Yes, although the cost is amortized unless n is known in advance.
✔ one can obtain a random element in O(1), after this operation the picked element is removed from the structure, without replacement.
Yes, choose the last element in the shuffled array; replace the array with a subList() of the remaining elements.
✔ one can undo p 'picking without replacement' operations in O(p).
Yes, append the element to the end of this list via add().
❍ one can remove a specific object (eg by id) from the structure in O(log(n)).
No, it looks like O(n).
✔ one can obtain an array of the objects currently in the structure in O(n).
Yes, using toArray() looks reasonable.
How about an array (or ArrayList) that's divided into "picked" and "unpicked"? You keep track of where the boundary is, and to pick, you generate a random index below the boundary, then (since you don't care about order), swap the item at that index with the last unpicked item, and decrement the boundary. To unpick, you just increment the boundary.

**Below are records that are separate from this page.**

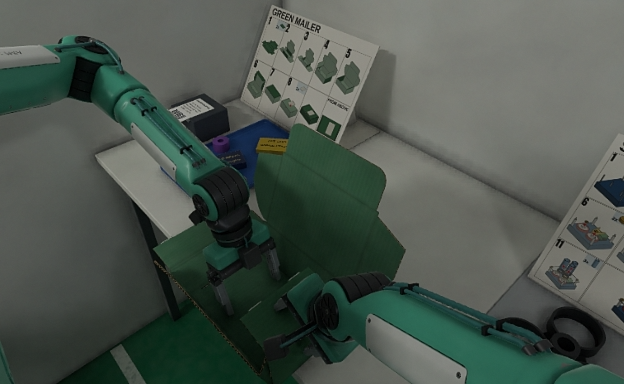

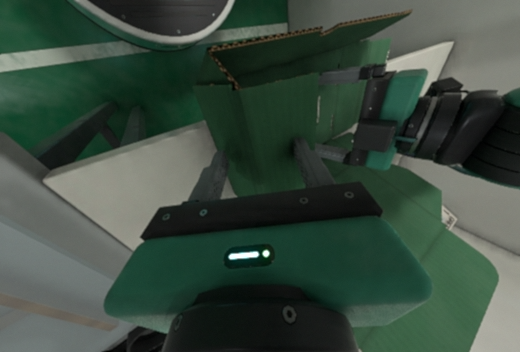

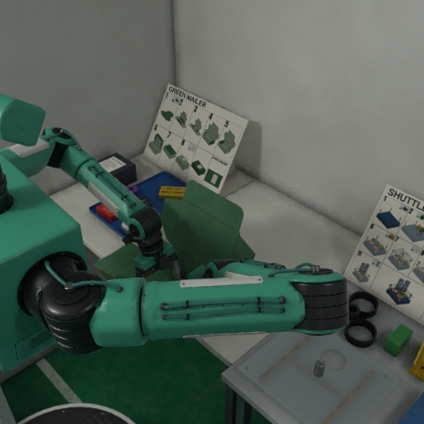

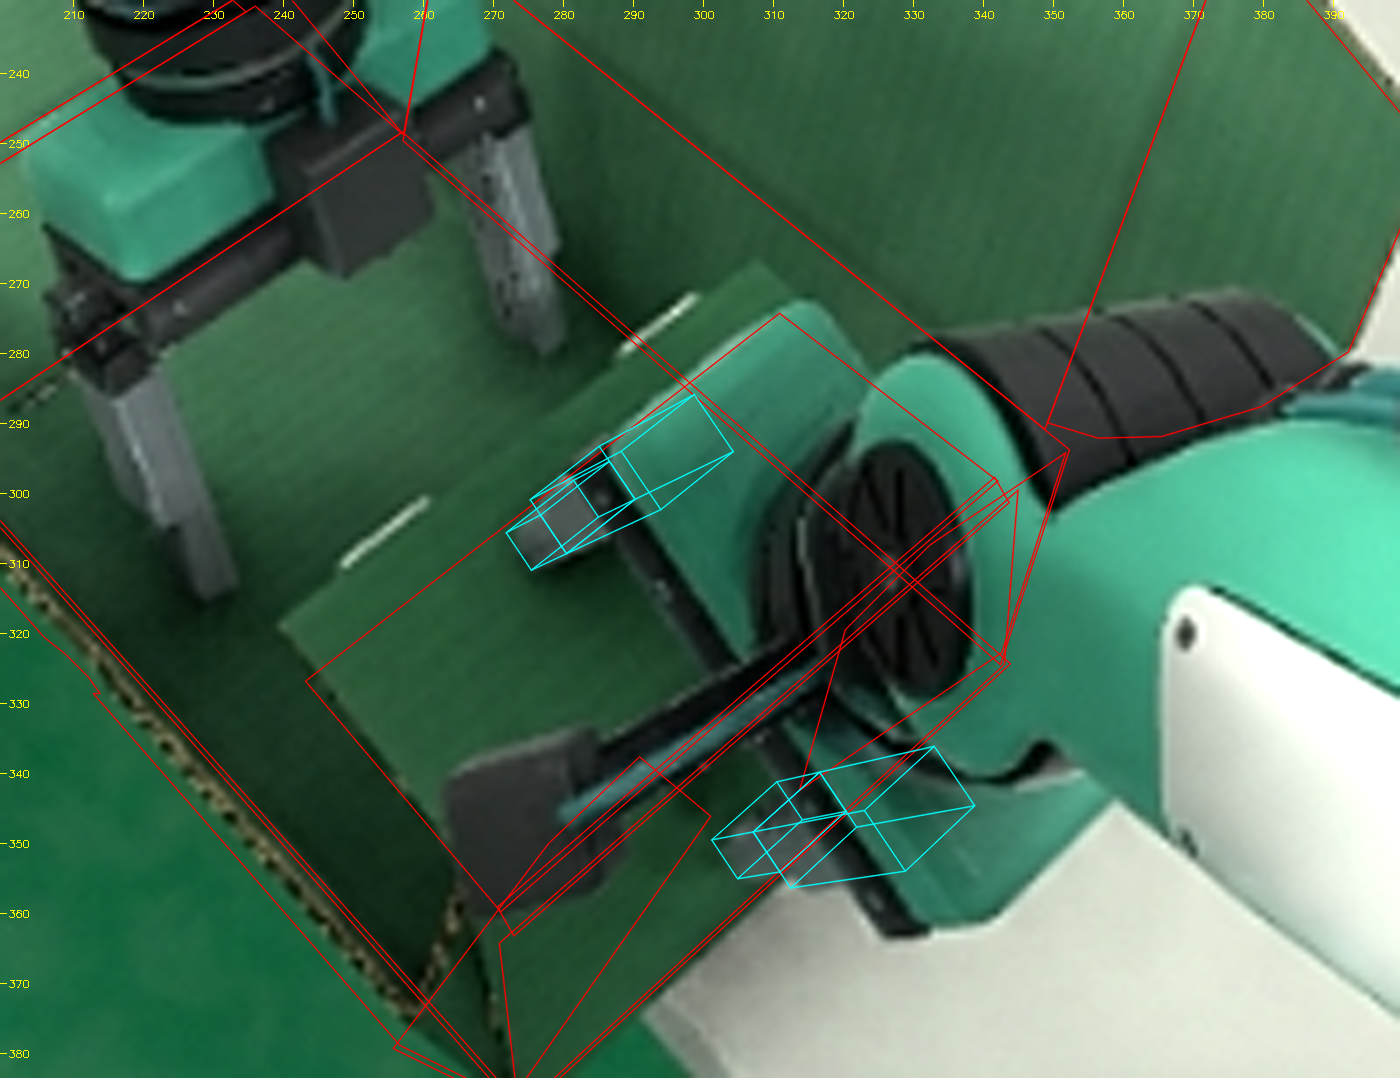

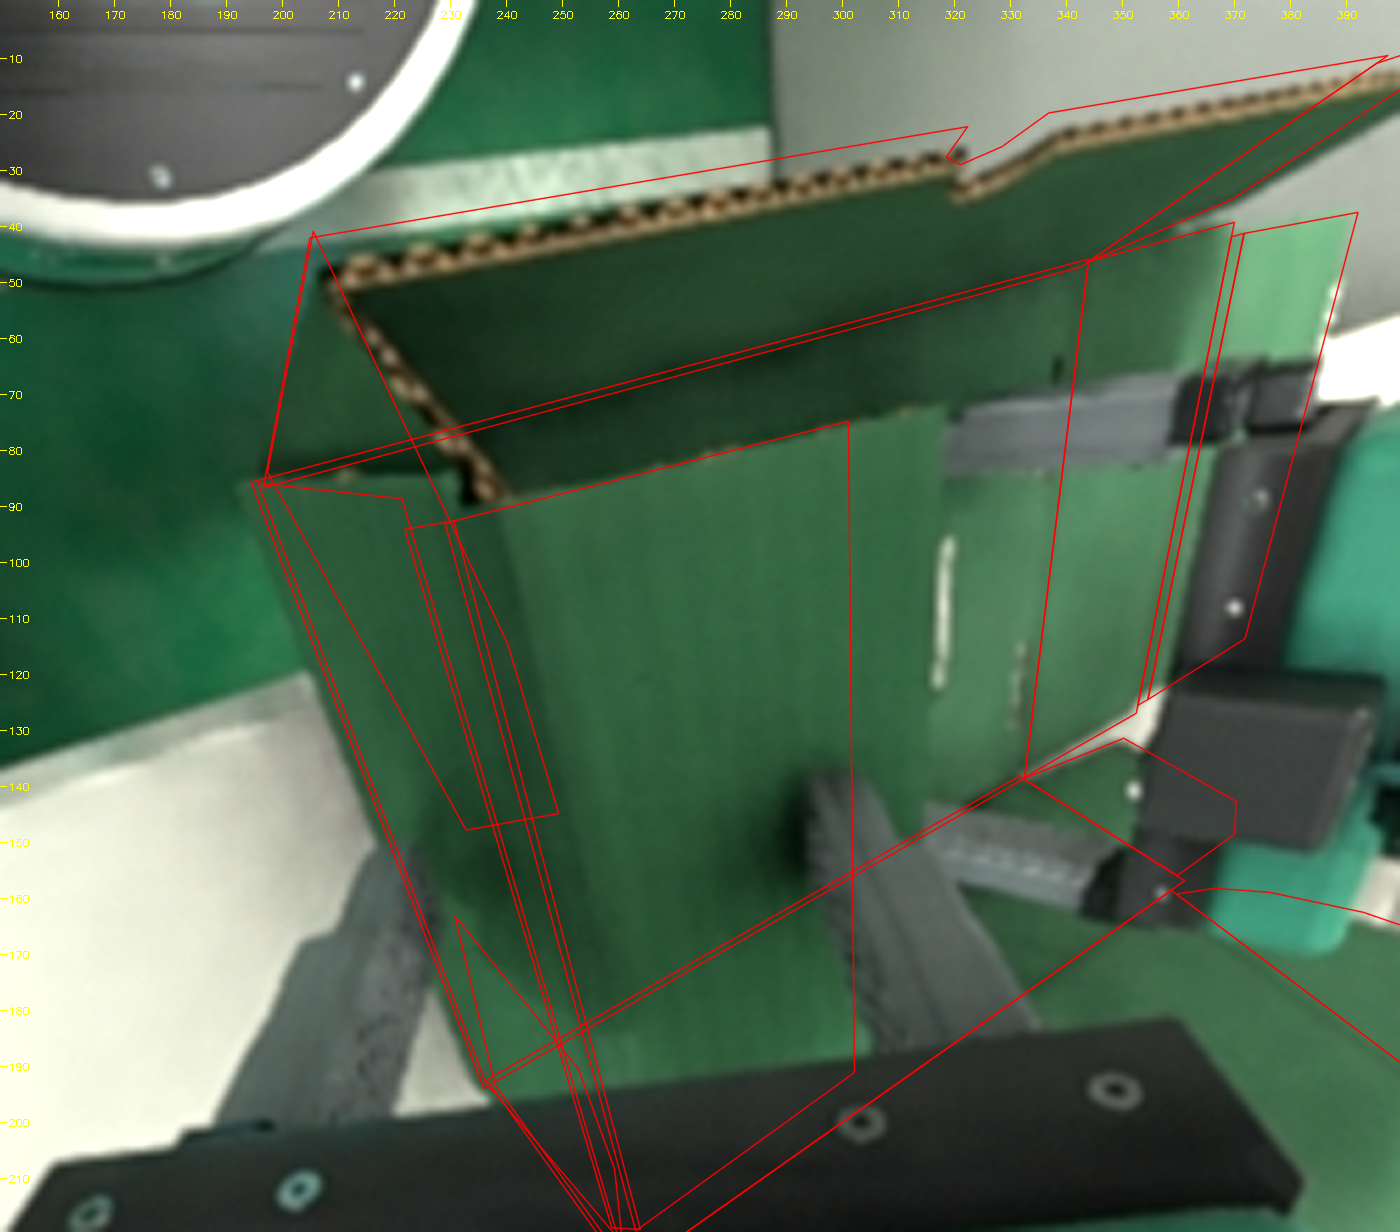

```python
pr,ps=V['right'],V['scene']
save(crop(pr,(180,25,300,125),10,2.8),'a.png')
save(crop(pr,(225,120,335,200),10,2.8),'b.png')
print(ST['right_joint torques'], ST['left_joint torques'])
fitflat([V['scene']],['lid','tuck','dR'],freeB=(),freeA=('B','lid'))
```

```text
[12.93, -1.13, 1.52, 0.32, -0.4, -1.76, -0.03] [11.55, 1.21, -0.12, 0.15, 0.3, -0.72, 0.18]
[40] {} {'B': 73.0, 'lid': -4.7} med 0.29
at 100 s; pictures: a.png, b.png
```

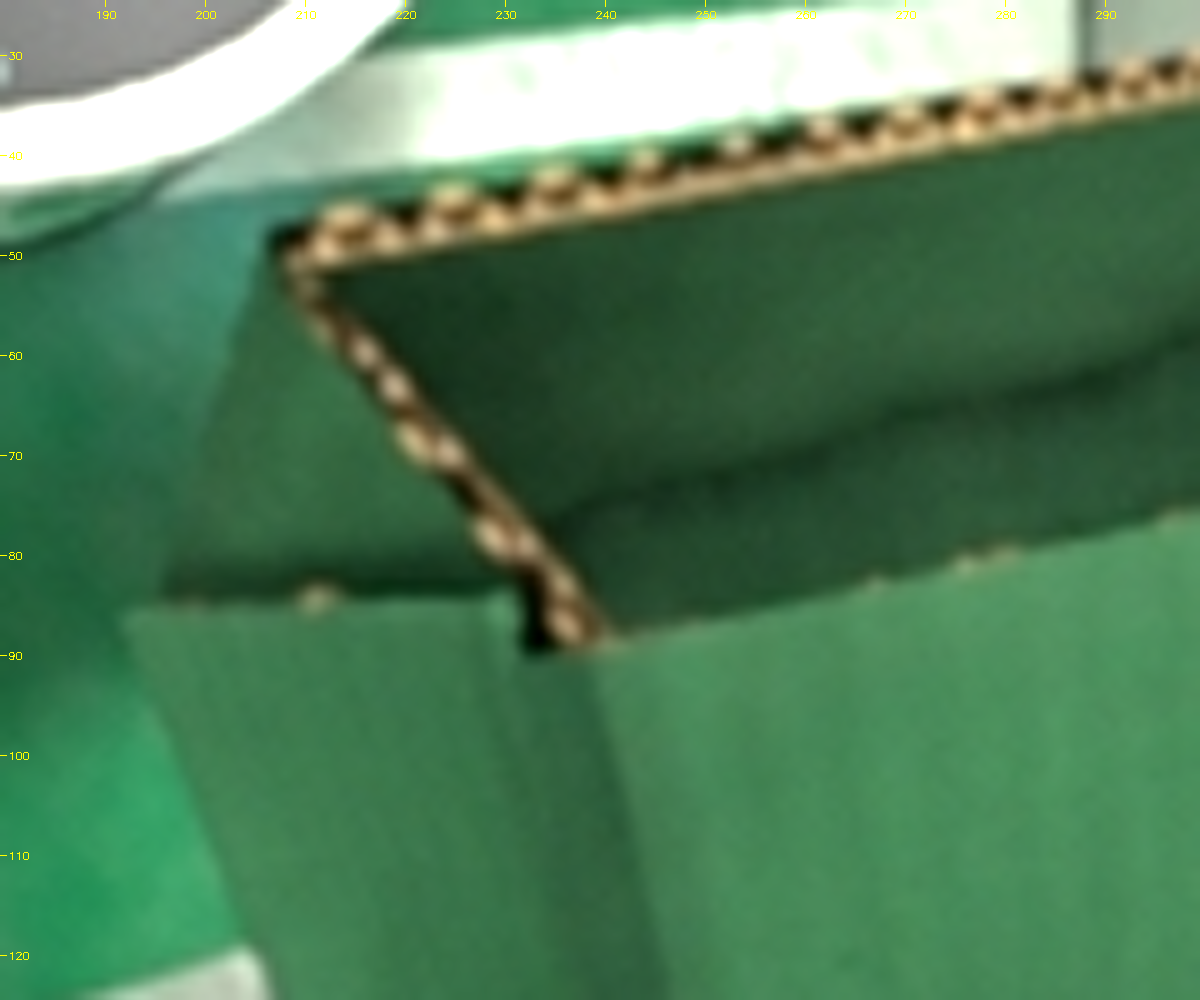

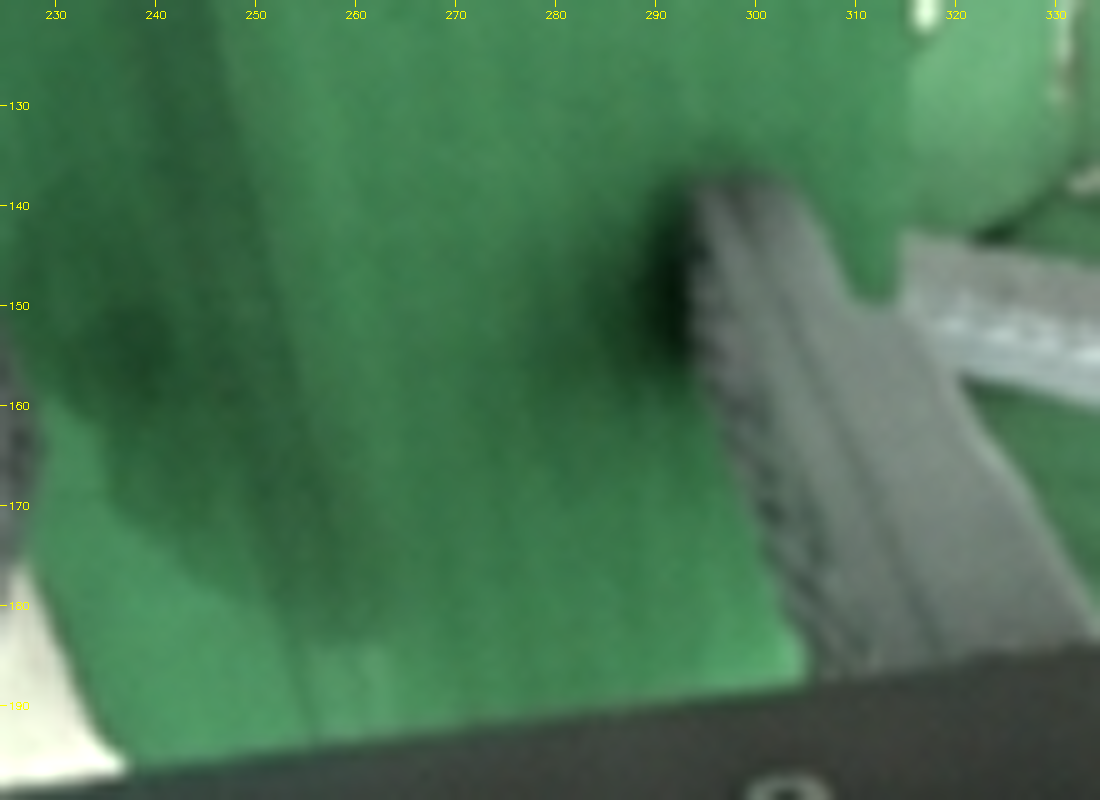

Update: Forgot about O(log(n)) removal. Not that hard, though, just a little memory-expensive, if you keep a HashMap of IDs to indices.
If you poke around on line you'll find various IndexedHashSet implementations that all work on more or less this principle -- an array or ArrayList plus a HashMap.
(I'd love to see a more elegant solution, though, if one exists.)
Update 2: Hmm... or does the actual removal become O(n) again, if you have to either recopy the arrays or shift them around?